Sanctions contre la Chine. Le voyage d’Emmanuel Macron a pour mission d’envoyer un avertissement à la Chine, en lui exposant les potentielles conséquences de livraisons d’armes à Vladimir Poutine. «Il faut mettre sur la table d’éventuelles sanctions», martèle Antoine Bondaz. Le but du déplacement du président français a été de pousser Pékin à indiquer sa position sur le déploiement d’armes nucléaires à l’étranger. «Si Pékin refuse d’afficher officiellement sa position, cela aura quand même pour effet de mettre en avant ses contradictions», souligne Antoine Bondaz. Le voyage d’Emmanuel Macron en Chine ressemble à une déclinaison de pièges.
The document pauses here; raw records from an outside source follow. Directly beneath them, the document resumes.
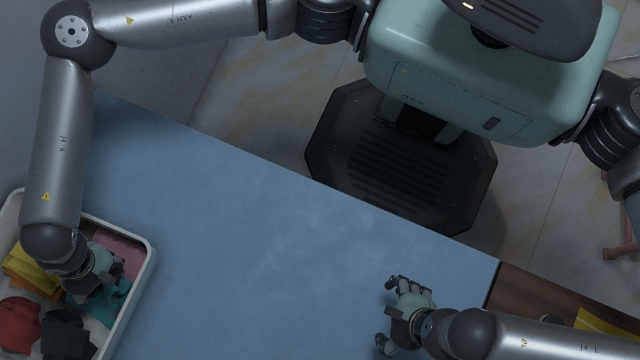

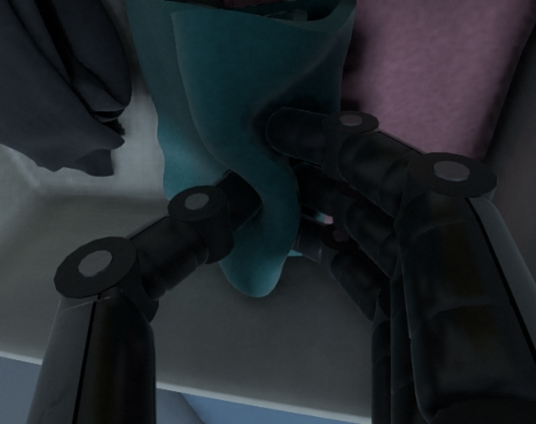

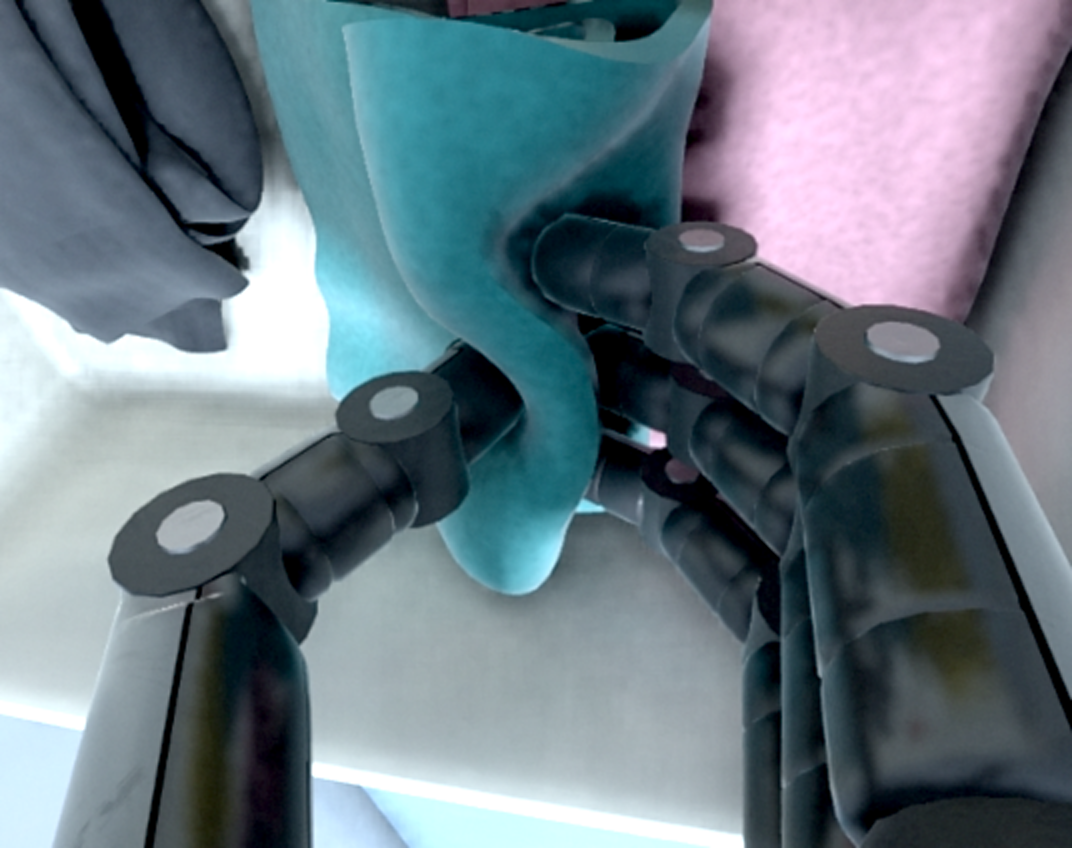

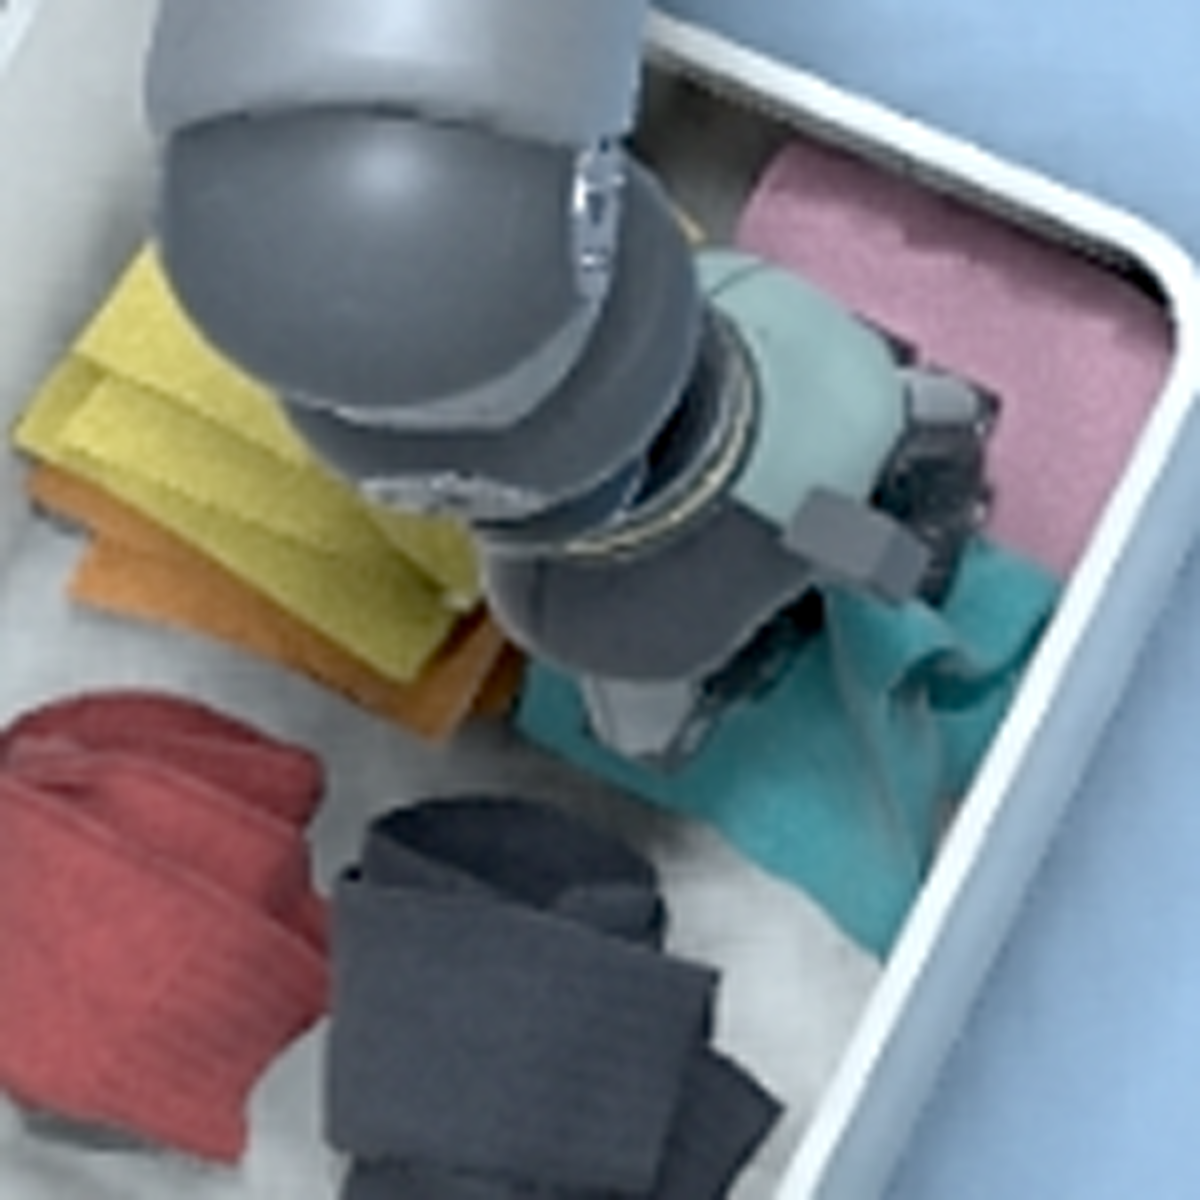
Même si Ouest-France fait savoir que «les deux dirigeants se sont accordés sur leur refus de l’utilisation de l’arme nucléaire dans le cadre de la guerre en Ukraine et prônent le dialogue de paix», le New York Times signale que le président chinois, Xi Jinping, n’a pas indiqué s’il utiliserait ses relations étroites avec Moscou pour pousser la Russie à négocier.
Est-ce que la France a le moyen de peser sur les choix de la Chine?
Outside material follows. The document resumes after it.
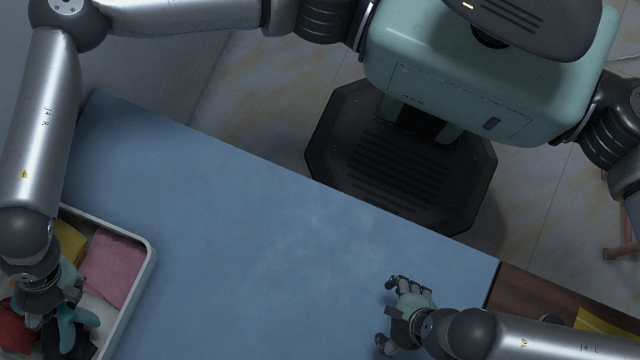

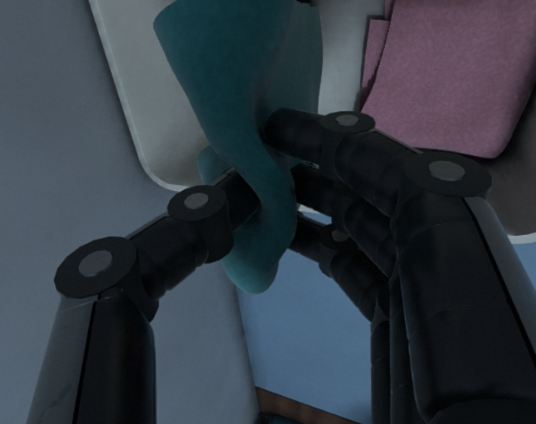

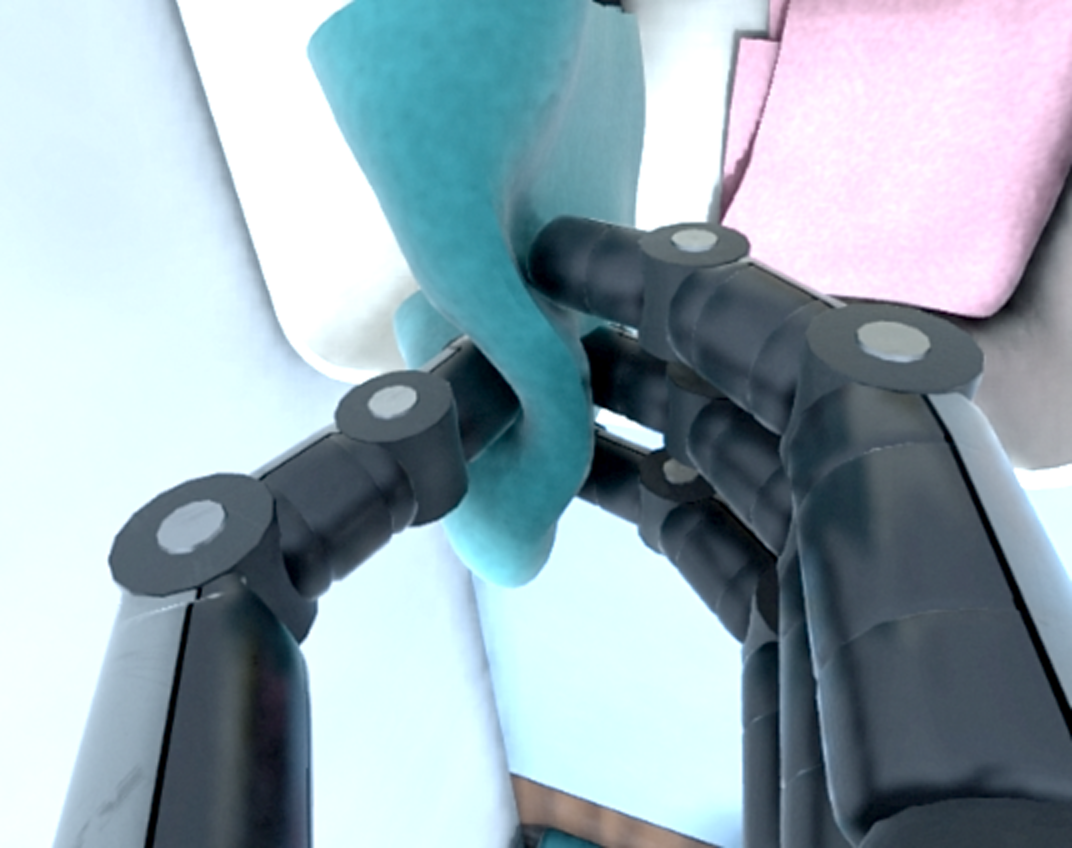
«Le chef de l’Etat est très ambitieux, et surestime sans doute le poids de la France. Il faut être plus réaliste et viser ce qui est atteignable», affirme Antoine Bondaz. «En matière de communication, la France est considérée comme trop ambiguë. Nous prétendons être à équidistance de la Chine et des Etats-Unis, ce qui est faux, car nous partageons très largement les préoccupations de nos partenaires, notamment américains. Le concept de puissance d’équilibre est trompeur et instaure des malentendus», avertit l’expert.
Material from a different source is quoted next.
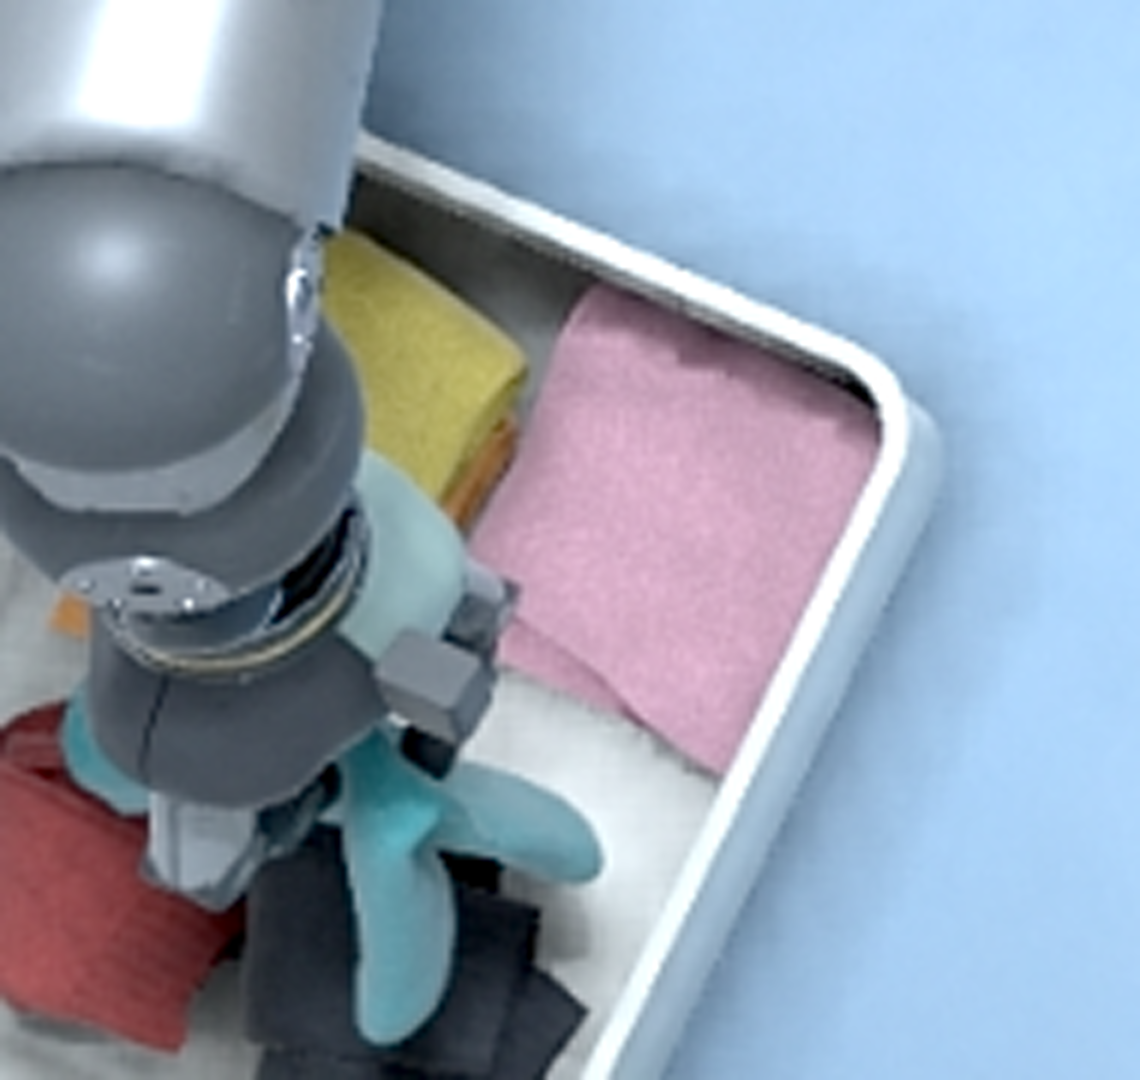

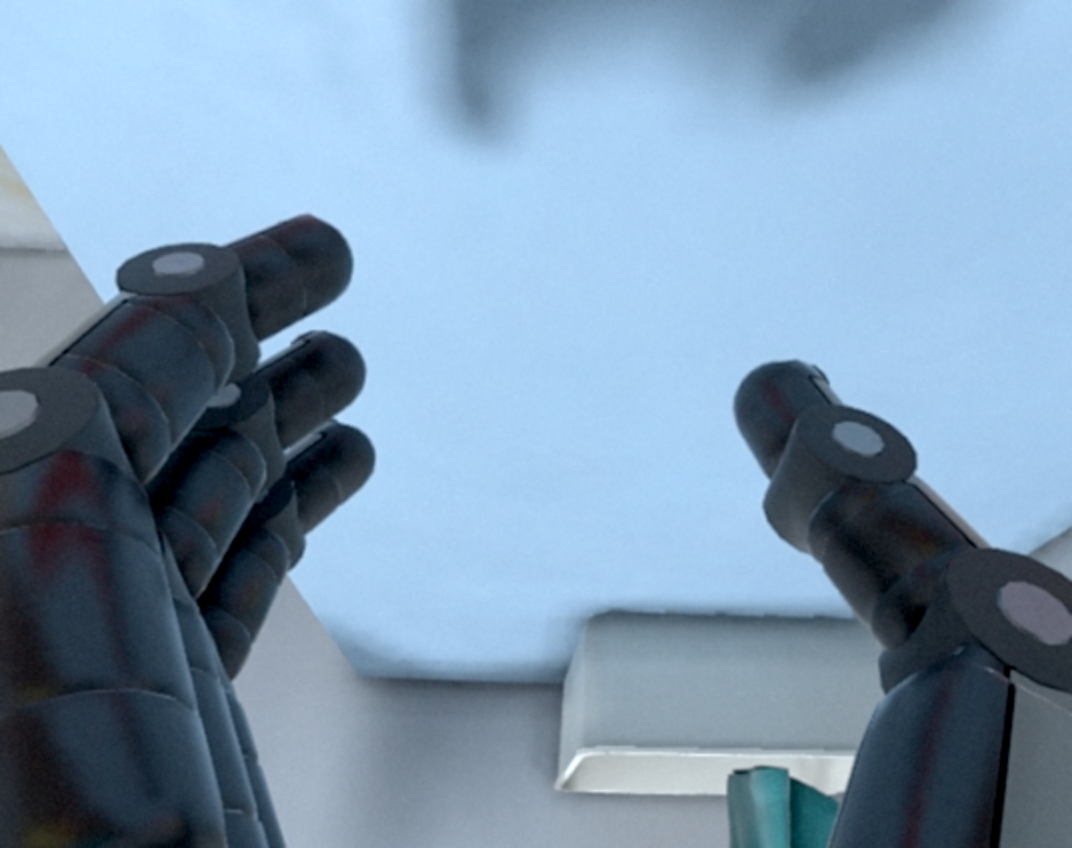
Des ambiguïtés, également, dans le domaine économique. Antoine Bondaz n’est pas plus conciliant vis-à-vis les objectifs du président français dans le domaine économique. Selon lui, «le but est là encore de clarifier les choses» car «il y a un certain nombre d’ambiguïtés». Public Sénat note que «la présidente de la Commission européenne Ursula von der Leyen évoque la nécessité de faire du dérisquage, c’est-à-dire d’engager une politique de réduction des risques économiques en diversifiant les partenaires de l’Union». Mais, Antoine Bondaz pointe des ambiguïtés: «Nous envoyons cette semaine en Chine une délégation comportant une soixantaine de chefs d’entreprise, contre seulement quinze membres de la société civile. Il y a un déséquilibre évident, alors même que le président Macron n’a pas fait dernièrement de grands voyages à l’étranger avec de telles délégations économiques».
France Inter traduit qu’ «Emmanuel Macron et Ursula Von der Leyen peuvent tenter d’obtenir du numéro un chinois une avancée sur l’Ukraine, peut-être une promesse de parler au Président Zelensky. Mais sans doute guère plus». «Hier, les premiers ministres russe et chinois se sont parlé, et ont proclamé que les relations sino-russes n’ont jamais été aussi bonnes», rappelle le média français. «Difficile d’échapper à la logique des blocs qui prend forme, l’Europe a raison d’essayer mais les vents contraires soufflent fort», termine France Inter qui stipule que la France s’en tient à la logique d’ «une seule Chine», la doctrine officielle qui nie toute existence légale à Taïwan. Emmanuel Macron évoque l’Ukraine, mais garde le silence sur Taïwan, prouvant que la France ne fait pas le poids. Pourtant, selon le Huffington Post, celui-ci aurait tenté de le faire alors qu’il évoquait l’Ukraine en lançant: «Je crois que c’est aussi une question importante pour la Chine, autant qu’elle l’est pour la France et pour l’Europe».
Le voyage d’Emmanuel Macron en Chine est délicat puisqu’il ne s’agit «pas de provoquer Pékin, mais simplement de rappeler nos intérêts fondamentaux», conclut Antoine Bondaz.